次に、糖尿病黄斑浮腫(DME)の治療についてご教授頂きました。中心窩を含むびまん性DMEには抗VEGF薬が第一選択となります。硝子体手術については、硝子体黄斑牽引を伴うDMEに対して有効ですが、手術後も残存・再燃するDMEに対しては抗VEGF薬が有効な場合があります。また、一部の抗VEGF薬抵抗性の嚢胞様黄斑浮腫に対しては、嚢胞内のフィブリンを除去する手術が有効な場合があります。
三つ目に、増殖糖尿病網膜症(PDR)に対する硝子体手術について、症例の画像を交えながらわかりやすく教えていただきました。術前処置と手術手技では、術中出血を減らし手術時間を短縮するため、術前5~10日前の抗VEGF薬投与が推奨されます。基本手技としては、スモールゲージ硝子体カッターを用いて増殖膜をsegmentationし、除去します。硬固な膜にはバイマニュアルで対応し、網膜裂孔を伴う場合は接線方向に剥離して裂孔拡大を防ぎます。止血については、活動性の高い膜からの出血には、カッターによる吸引と灌流による圧迫を同時に行うバイマニュアルが有効です。合併症と対策として、術後硝子体出血は周辺部の硝子体郭清が不十分な場合に生じやすく、追加の網膜光凝固が必要になることがあります。血管新生緑内障は最も重篤な合併症であり、予防には周辺部まで徹底した硝子体郭清と十分な網膜光凝固が極めて重要です。発症した場合は、抗VEGF薬投与や追加手術(追加郭清、光凝固、線維柱帯切除術)を組み合わせます。

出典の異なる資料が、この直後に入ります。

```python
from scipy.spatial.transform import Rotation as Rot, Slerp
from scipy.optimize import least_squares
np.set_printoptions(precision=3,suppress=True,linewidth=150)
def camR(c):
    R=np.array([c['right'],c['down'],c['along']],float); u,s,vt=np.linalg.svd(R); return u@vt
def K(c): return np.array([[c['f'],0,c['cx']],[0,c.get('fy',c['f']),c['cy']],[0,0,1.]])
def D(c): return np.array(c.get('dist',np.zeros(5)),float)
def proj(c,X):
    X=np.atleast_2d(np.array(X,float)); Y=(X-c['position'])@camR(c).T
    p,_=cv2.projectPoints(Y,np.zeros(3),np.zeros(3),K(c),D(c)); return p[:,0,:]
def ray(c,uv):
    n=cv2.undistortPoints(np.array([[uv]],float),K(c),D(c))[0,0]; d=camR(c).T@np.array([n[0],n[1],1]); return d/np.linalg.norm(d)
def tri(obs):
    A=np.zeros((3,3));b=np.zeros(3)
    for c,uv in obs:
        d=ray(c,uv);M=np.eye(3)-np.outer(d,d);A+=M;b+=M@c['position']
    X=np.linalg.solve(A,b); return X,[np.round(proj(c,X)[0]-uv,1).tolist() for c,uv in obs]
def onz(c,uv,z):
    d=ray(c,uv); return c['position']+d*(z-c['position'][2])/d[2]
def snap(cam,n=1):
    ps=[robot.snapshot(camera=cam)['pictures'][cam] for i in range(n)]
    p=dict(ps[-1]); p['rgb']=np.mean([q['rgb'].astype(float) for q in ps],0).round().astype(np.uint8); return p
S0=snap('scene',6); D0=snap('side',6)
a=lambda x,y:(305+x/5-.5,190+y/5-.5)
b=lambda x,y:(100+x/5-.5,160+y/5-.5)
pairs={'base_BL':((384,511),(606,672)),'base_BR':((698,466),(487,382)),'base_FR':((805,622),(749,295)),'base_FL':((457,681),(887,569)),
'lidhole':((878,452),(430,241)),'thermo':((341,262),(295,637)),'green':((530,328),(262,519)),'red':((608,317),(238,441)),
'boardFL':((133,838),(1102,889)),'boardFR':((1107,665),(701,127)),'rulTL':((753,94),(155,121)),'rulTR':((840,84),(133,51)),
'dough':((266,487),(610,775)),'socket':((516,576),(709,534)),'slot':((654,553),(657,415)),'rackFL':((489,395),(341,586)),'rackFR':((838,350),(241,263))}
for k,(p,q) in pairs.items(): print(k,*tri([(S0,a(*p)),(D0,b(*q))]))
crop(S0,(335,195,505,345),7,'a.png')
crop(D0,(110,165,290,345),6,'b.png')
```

また、血流動態評価と治療の影響についてもお話頂きました。レーザースペックルフローグラフィー(LSFG)を用いた解析により、臨床的に安定してみえるPDR患者でも、健常眼に比べ血流が著しく低下していることが示されています。これは血管壁の肥厚と内腔の狭窄が原因です。糖尿病網膜症の病期が上がるほど、血管壁は肥厚し、内腔は狭くなり、血流低下につながります。そのため、WLR(血管壁/内径比)は病期と共に上昇します。網膜光凝固(PRP)は網膜の酸素需要を減らす治療ですが、施行後は網膜・脈絡膜血流が健常眼の約7割まで低下します。脈絡膜組織は、手術後1週間は一過性の炎症が起き肥厚しますが、その後菲薄化します。
本講演では、日常診療で頻繁に遭遇する糖尿病網膜症について多くの症例や手術動画を交えながらわかりやすくご講演いただきました。病態をよく理解し、術中に起こりうる合併症などを想定し、それに対する様々な治療戦略を日頃から備えておくことの大切さを学びました。今回学んだ知識を今後の実臨床に活かしていきたいと思います。この度はご講演いただきまして誠にありがとうございました。